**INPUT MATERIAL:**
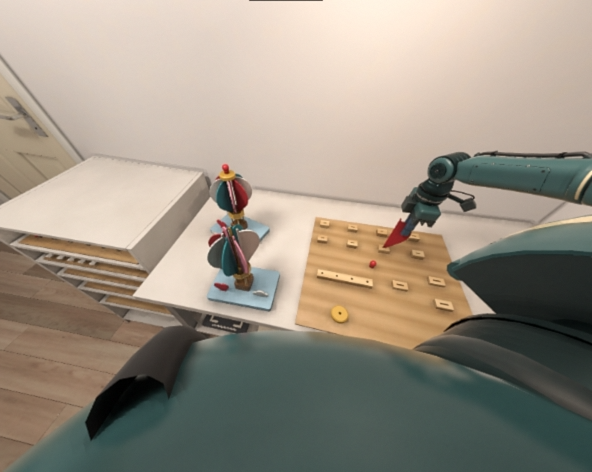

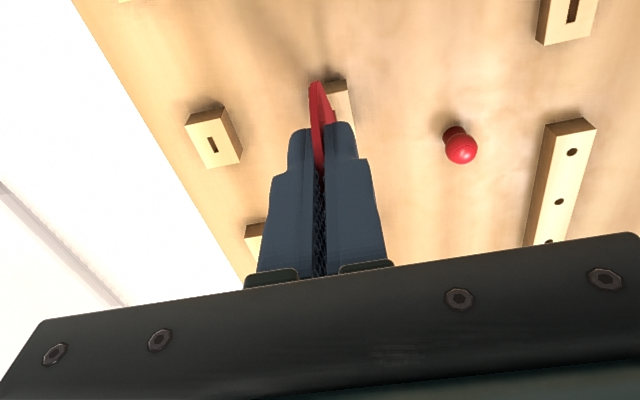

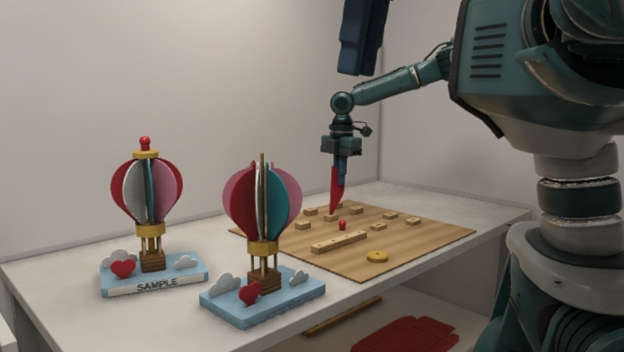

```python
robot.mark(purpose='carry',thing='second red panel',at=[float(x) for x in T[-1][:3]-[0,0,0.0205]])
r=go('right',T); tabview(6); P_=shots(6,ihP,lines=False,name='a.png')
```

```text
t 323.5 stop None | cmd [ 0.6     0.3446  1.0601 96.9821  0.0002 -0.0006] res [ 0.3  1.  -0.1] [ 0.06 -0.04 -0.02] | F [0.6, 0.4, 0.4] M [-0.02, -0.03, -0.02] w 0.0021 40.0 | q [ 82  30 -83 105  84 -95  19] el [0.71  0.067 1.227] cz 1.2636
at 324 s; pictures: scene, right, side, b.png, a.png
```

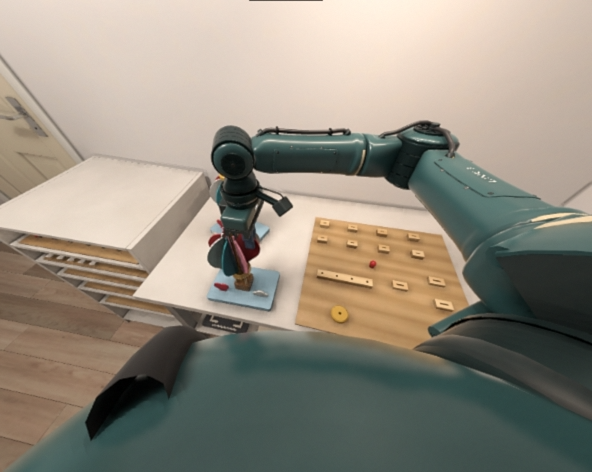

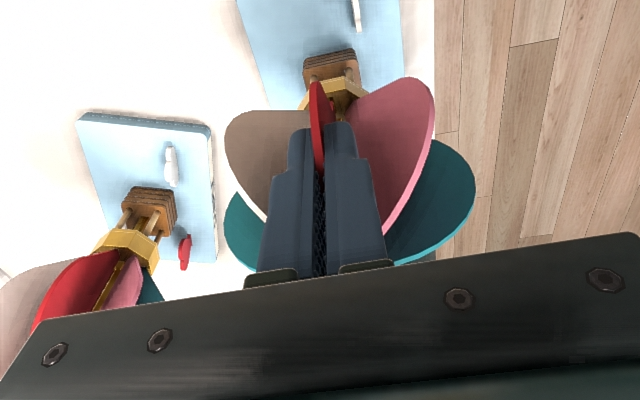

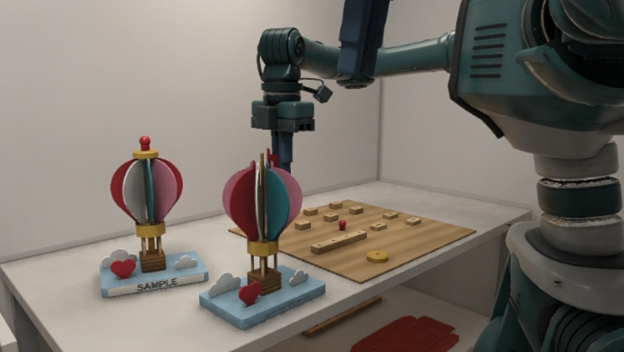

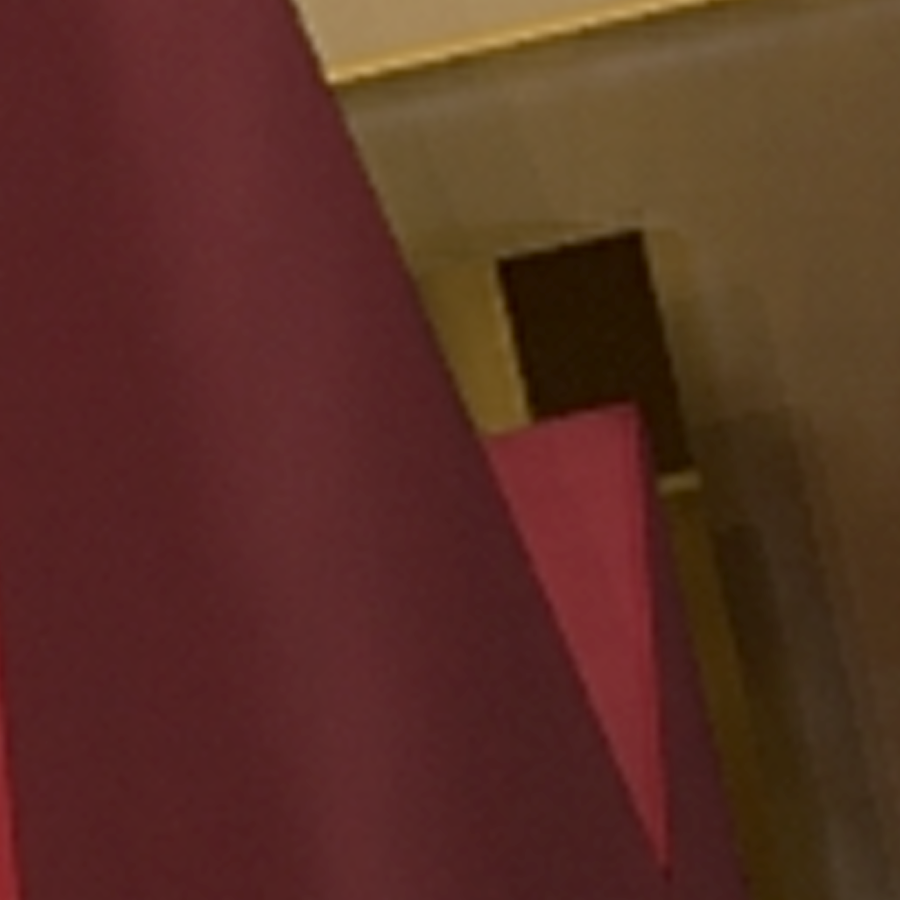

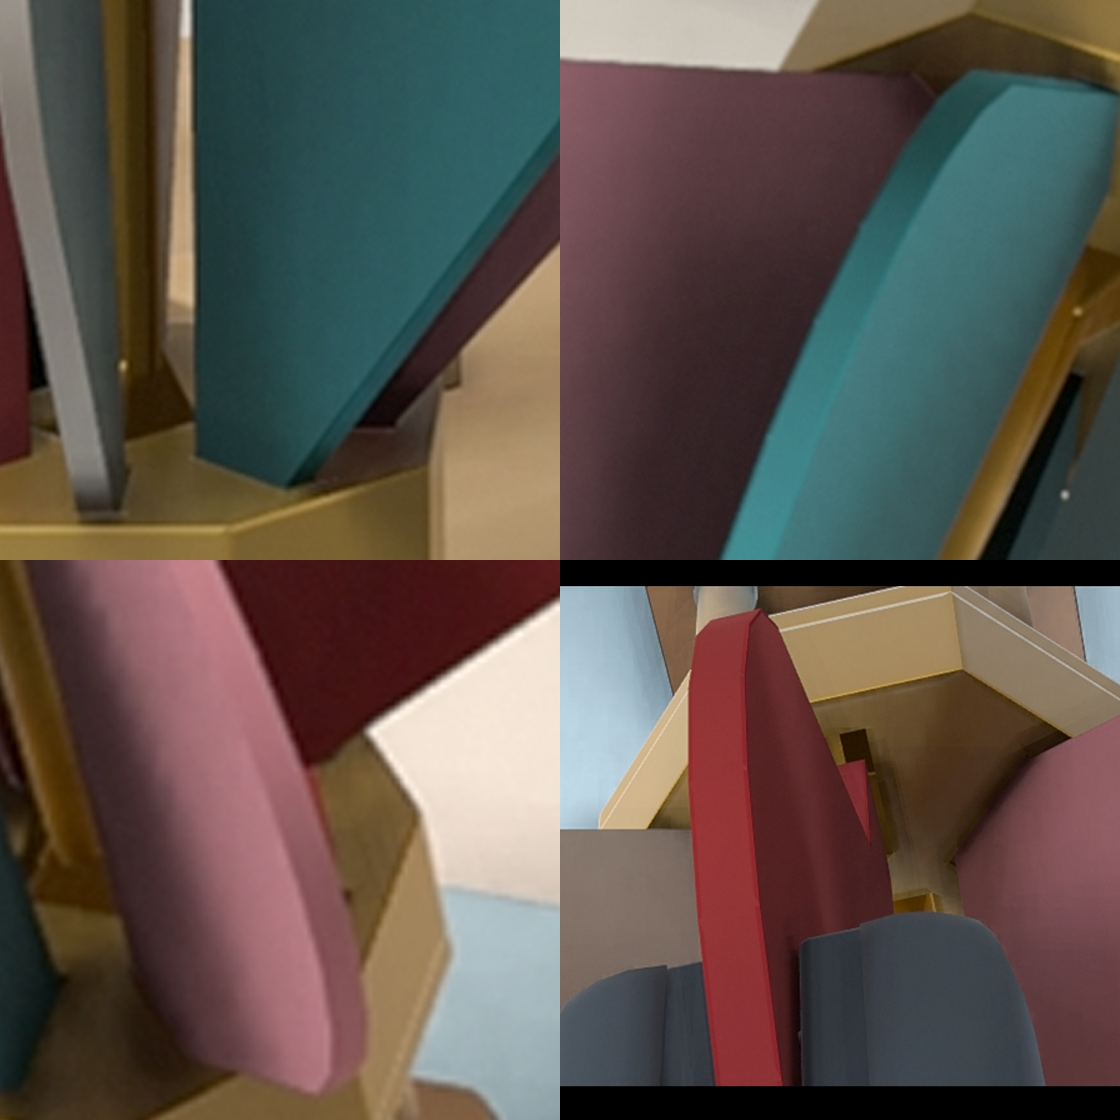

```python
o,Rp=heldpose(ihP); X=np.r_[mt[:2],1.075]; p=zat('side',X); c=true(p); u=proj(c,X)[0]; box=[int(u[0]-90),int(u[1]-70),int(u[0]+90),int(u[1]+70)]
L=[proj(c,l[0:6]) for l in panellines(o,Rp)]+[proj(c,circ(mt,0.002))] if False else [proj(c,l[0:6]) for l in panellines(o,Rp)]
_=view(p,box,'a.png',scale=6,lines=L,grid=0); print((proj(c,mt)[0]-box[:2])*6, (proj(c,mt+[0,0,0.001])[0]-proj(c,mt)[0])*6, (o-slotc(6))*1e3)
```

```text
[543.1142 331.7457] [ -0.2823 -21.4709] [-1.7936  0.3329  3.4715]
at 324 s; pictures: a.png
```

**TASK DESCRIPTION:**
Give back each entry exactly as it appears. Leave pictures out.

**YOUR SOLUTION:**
```python
robot.mark(purpose='carry',thing='second red panel',at=[float(x) for x in T[-1][:3]-[0,0,0.0205]])
r=go('right',T); tabview(6); P_=shots(6,ihP,lines=False,name='a.png')
```

```text
t 323.5 stop None | cmd [ 0.6     0.3446  1.0601 96.9821  0.0002 -0.0006] res [ 0.3  1.  -0.1] [ 0.06 -0.04 -0.02] | F [0.6, 0.4, 0.4] M [-0.02, -0.03, -0.02] w 0.0021 40.0 | q [ 82  30 -83 105  84 -95  19] el [0.71  0.067 1.227] cz 1.2636
at 324 s; pictures: scene, right, side, b.png, a.png
```






```python
o,Rp=heldpose(ihP); X=np.r_[mt[:2],1.075]; p=zat('side',X); c=true(p); u=proj(c,X)[0]; box=[int(u[0]-90),int(u[1]-70),int(u[0]+90),int(u[1]+70)]
L=[proj(c,l[0:6]) for l in panellines(o,Rp)]+[proj(c,circ(mt,0.002))] if False else [proj(c,l[0:6]) for l in panellines(o,Rp)]
_=view(p,box,'a.png',scale=6,lines=L,grid=0); print((proj(c,mt)[0]-box[:2])*6, (proj(c,mt+[0,0,0.001])[0]-proj(c,mt)[0])*6, (o-slotc(6))*1e3)
```

```text
[543.1142 331.7457] [ -0.2823 -21.4709] [-1.7936  0.3329  3.4715]
at 324 s; pictures: a.png
```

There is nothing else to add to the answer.